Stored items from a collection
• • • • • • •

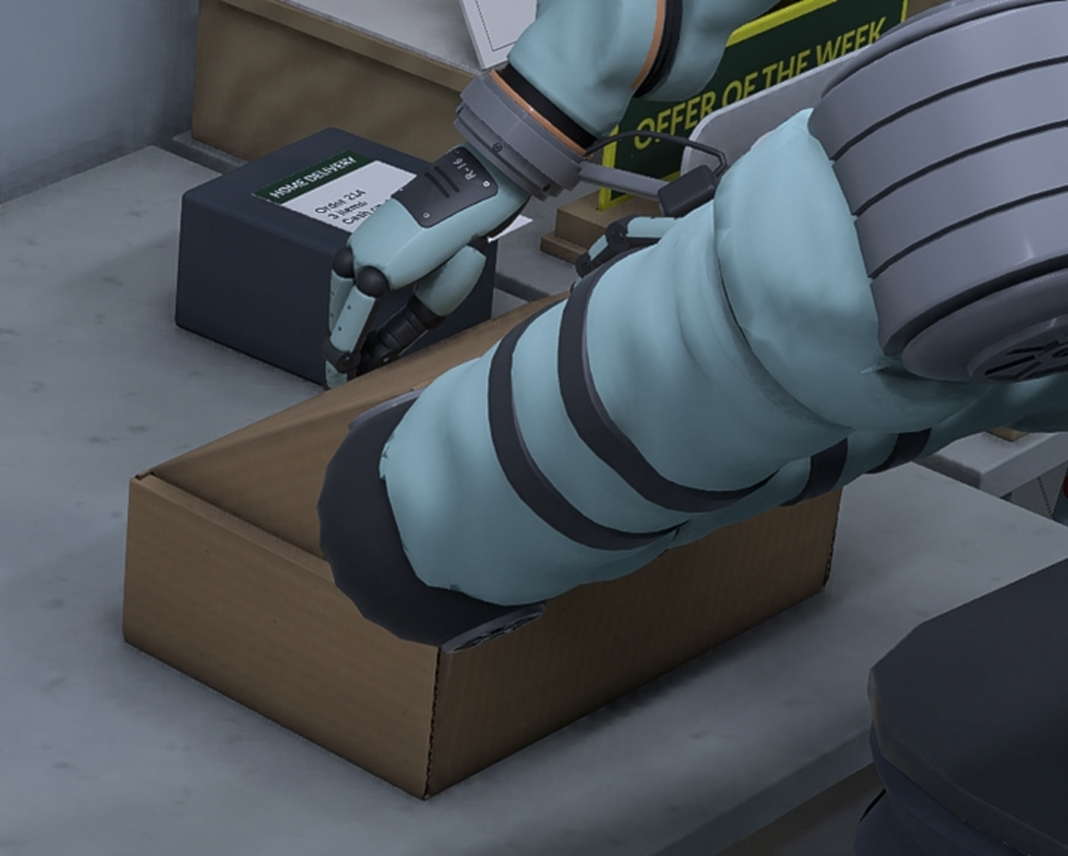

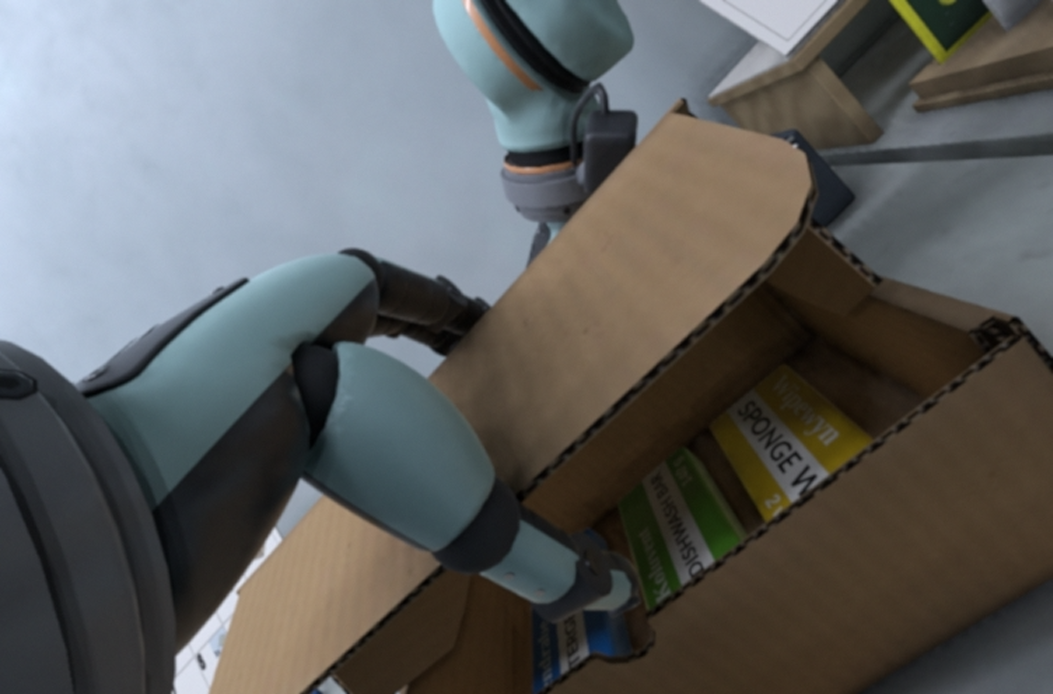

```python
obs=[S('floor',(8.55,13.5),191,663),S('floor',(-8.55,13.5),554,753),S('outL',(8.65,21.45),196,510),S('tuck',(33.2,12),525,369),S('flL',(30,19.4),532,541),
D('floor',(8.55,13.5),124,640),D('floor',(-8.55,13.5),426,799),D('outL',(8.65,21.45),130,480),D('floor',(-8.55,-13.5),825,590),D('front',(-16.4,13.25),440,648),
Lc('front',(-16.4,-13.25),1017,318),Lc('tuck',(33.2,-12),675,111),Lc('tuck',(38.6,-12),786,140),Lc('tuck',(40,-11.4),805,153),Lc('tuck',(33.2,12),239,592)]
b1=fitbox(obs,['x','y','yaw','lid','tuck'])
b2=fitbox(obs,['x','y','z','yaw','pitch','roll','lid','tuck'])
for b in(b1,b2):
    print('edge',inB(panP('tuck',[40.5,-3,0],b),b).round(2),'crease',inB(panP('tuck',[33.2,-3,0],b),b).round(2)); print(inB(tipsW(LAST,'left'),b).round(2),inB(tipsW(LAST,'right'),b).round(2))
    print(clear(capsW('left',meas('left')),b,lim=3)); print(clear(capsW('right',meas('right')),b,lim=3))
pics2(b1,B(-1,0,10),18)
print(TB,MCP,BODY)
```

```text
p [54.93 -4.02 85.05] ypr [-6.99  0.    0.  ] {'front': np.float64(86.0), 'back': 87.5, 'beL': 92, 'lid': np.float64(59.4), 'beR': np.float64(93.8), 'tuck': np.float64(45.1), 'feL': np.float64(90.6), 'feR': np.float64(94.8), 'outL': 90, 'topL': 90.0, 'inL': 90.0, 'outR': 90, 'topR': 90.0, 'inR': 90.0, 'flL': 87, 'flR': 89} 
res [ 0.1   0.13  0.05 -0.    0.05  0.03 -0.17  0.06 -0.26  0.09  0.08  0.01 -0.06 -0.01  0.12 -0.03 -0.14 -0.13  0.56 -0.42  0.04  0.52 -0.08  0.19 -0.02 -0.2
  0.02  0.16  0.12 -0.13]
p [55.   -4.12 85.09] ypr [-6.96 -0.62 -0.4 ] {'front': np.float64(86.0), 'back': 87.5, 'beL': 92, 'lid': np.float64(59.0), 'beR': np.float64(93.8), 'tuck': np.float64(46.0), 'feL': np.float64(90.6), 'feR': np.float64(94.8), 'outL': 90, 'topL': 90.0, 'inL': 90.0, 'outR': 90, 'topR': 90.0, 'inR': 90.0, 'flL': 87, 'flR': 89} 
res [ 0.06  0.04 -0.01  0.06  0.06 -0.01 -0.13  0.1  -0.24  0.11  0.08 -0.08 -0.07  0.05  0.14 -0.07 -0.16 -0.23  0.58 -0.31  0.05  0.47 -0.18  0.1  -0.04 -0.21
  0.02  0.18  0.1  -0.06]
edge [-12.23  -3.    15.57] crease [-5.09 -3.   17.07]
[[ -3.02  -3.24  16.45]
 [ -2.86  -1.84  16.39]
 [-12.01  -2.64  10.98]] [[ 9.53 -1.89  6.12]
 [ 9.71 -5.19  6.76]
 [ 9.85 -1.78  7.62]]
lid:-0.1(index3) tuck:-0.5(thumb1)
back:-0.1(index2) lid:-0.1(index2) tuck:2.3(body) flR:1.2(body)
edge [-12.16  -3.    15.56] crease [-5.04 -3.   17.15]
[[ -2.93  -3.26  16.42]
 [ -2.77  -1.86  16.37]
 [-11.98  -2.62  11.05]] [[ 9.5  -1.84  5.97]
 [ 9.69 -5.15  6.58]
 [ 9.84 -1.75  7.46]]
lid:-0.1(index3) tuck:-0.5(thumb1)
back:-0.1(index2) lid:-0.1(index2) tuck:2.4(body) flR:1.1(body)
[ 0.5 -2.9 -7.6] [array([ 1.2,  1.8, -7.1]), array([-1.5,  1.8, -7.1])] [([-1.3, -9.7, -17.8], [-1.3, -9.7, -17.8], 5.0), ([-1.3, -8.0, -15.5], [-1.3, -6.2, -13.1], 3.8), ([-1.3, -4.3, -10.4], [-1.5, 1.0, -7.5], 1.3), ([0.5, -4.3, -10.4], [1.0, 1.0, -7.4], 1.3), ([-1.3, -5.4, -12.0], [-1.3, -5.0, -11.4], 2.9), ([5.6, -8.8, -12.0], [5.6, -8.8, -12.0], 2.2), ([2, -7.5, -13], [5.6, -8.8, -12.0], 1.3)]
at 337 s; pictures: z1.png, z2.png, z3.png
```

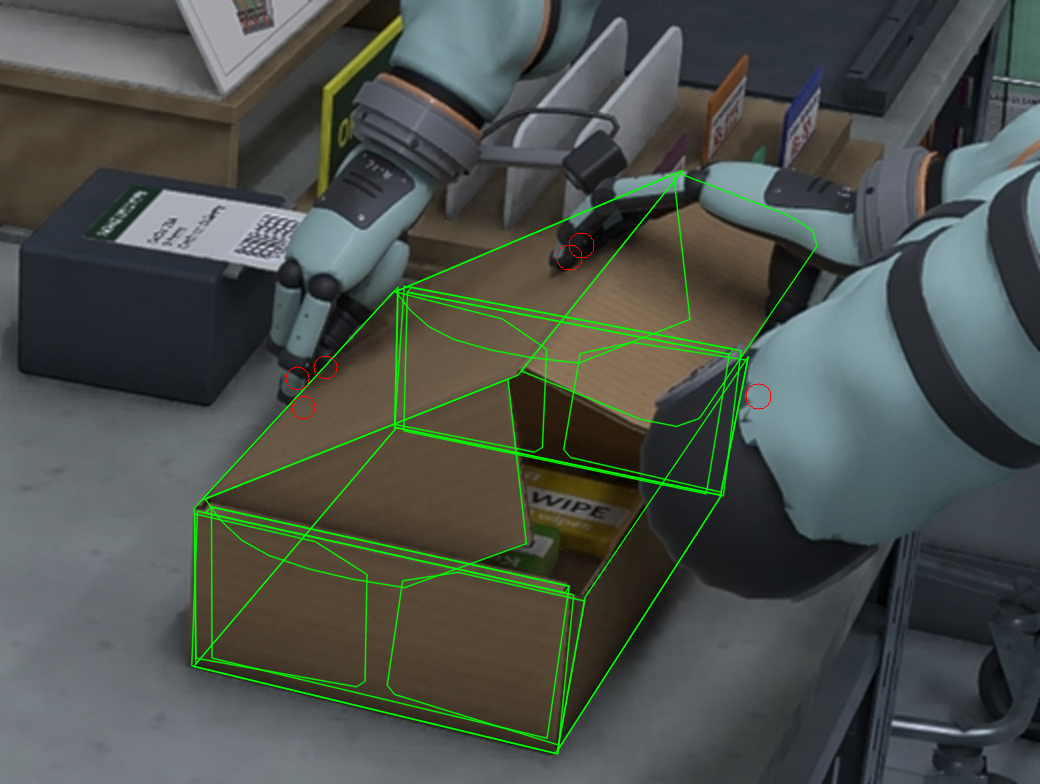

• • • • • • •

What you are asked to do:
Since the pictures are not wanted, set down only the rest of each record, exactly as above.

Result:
```python
obs=[S('floor',(8.55,13.5),191,663),S('floor',(-8.55,13.5),554,753),S('outL',(8.65,21.45),196,510),S('tuck',(33.2,12),525,369),S('flL',(30,19.4),532,541),
D('floor',(8.55,13.5),124,640),D('floor',(-8.55,13.5),426,799),D('outL',(8.65,21.45),130,480),D('floor',(-8.55,-13.5),825,590),D('front',(-16.4,13.25),440,648),
Lc('front',(-16.4,-13.25),1017,318),Lc('tuck',(33.2,-12),675,111),Lc('tuck',(38.6,-12),786,140),Lc('tuck',(40,-11.4),805,153),Lc('tuck',(33.2,12),239,592)]
b1=fitbox(obs,['x','y','yaw','lid','tuck'])
b2=fitbox(obs,['x','y','z','yaw','pitch','roll','lid','tuck'])
for b in(b1,b2):
    print('edge',inB(panP('tuck',[40.5,-3,0],b),b).round(2),'crease',inB(panP('tuck',[33.2,-3,0],b),b).round(2)); print(inB(tipsW(LAST,'left'),b).round(2),inB(tipsW(LAST,'right'),b).round(2))
    print(clear(capsW('left',meas('left')),b,lim=3)); print(clear(capsW('right',meas('right')),b,lim=3))
pics2(b1,B(-1,0,10),18)
print(TB,MCP,BODY)
```

```text
p [54.93 -4.02 85.05] ypr [-6.99  0.    0.  ] {'front': np.float64(86.0), 'back': 87.5, 'beL': 92, 'lid': np.float64(59.4), 'beR': np.float64(93.8), 'tuck': np.float64(45.1), 'feL': np.float64(90.6), 'feR': np.float64(94.8), 'outL': 90, 'topL': 90.0, 'inL': 90.0, 'outR': 90, 'topR': 90.0, 'inR': 90.0, 'flL': 87, 'flR': 89} 
res [ 0.1   0.13  0.05 -0.    0.05  0.03 -0.17  0.06 -0.26  0.09  0.08  0.01 -0.06 -0.01  0.12 -0.03 -0.14 -0.13  0.56 -0.42  0.04  0.52 -0.08  0.19 -0.02 -0.2
  0.02  0.16  0.12 -0.13]
p [55.   -4.12 85.09] ypr [-6.96 -0.62 -0.4 ] {'front': np.float64(86.0), 'back': 87.5, 'beL': 92, 'lid': np.float64(59.0), 'beR': np.float64(93.8), 'tuck': np.float64(46.0), 'feL': np.float64(90.6), 'feR': np.float64(94.8), 'outL': 90, 'topL': 90.0, 'inL': 90.0, 'outR': 90, 'topR': 90.0, 'inR': 90.0, 'flL': 87, 'flR': 89} 
res [ 0.06  0.04 -0.01  0.06  0.06 -0.01 -0.13  0.1  -0.24  0.11  0.08 -0.08 -0.07  0.05  0.14 -0.07 -0.16 -0.23  0.58 -0.31  0.05  0.47 -0.18  0.1  -0.04 -0.21
  0.02  0.18  0.1  -0.06]
edge [-12.23  -3.    15.57] crease [-5.09 -3.   17.07]
[[ -3.02  -3.24  16.45]
 [ -2.86  -1.84  16.39]
 [-12.01  -2.64  10.98]] [[ 9.53 -1.89  6.12]
 [ 9.71 -5.19  6.76]
 [ 9.85 -1.78  7.62]]
lid:-0.1(index3) tuck:-0.5(thumb1)
back:-0.1(index2) lid:-0.1(index2) tuck:2.3(body) flR:1.2(body)
edge [-12.16  -3.    15.56] crease [-5.04 -3.   17.15]
[[ -2.93  -3.26  16.42]
 [ -2.77  -1.86  16.37]
 [-11.98  -2.62  11.05]] [[ 9.5  -1.84  5.97]
 [ 9.69 -5.15  6.58]
 [ 9.84 -1.75  7.46]]
lid:-0.1(index3) tuck:-0.5(thumb1)
back:-0.1(index2) lid:-0.1(index2) tuck:2.4(body) flR:1.1(body)
[ 0.5 -2.9 -7.6] [array([ 1.2,  1.8, -7.1]), array([-1.5,  1.8, -7.1])] [([-1.3, -9.7, -17.8], [-1.3, -9.7, -17.8], 5.0), ([-1.3, -8.0, -15.5], [-1.3, -6.2, -13.1], 3.8), ([-1.3, -4.3, -10.4], [-1.5, 1.0, -7.5], 1.3), ([0.5, -4.3, -10.4], [1.0, 1.0, -7.4], 1.3), ([-1.3, -5.4, -12.0], [-1.3, -5.0, -11.4], 2.9), ([5.6, -8.8, -12.0], [5.6, -8.8, -12.0], 2.2), ([2, -7.5, -13], [5.6, -8.8, -12.0], 1.3)]
at 337 s; pictures: z1.png, z2.png, z3.png
```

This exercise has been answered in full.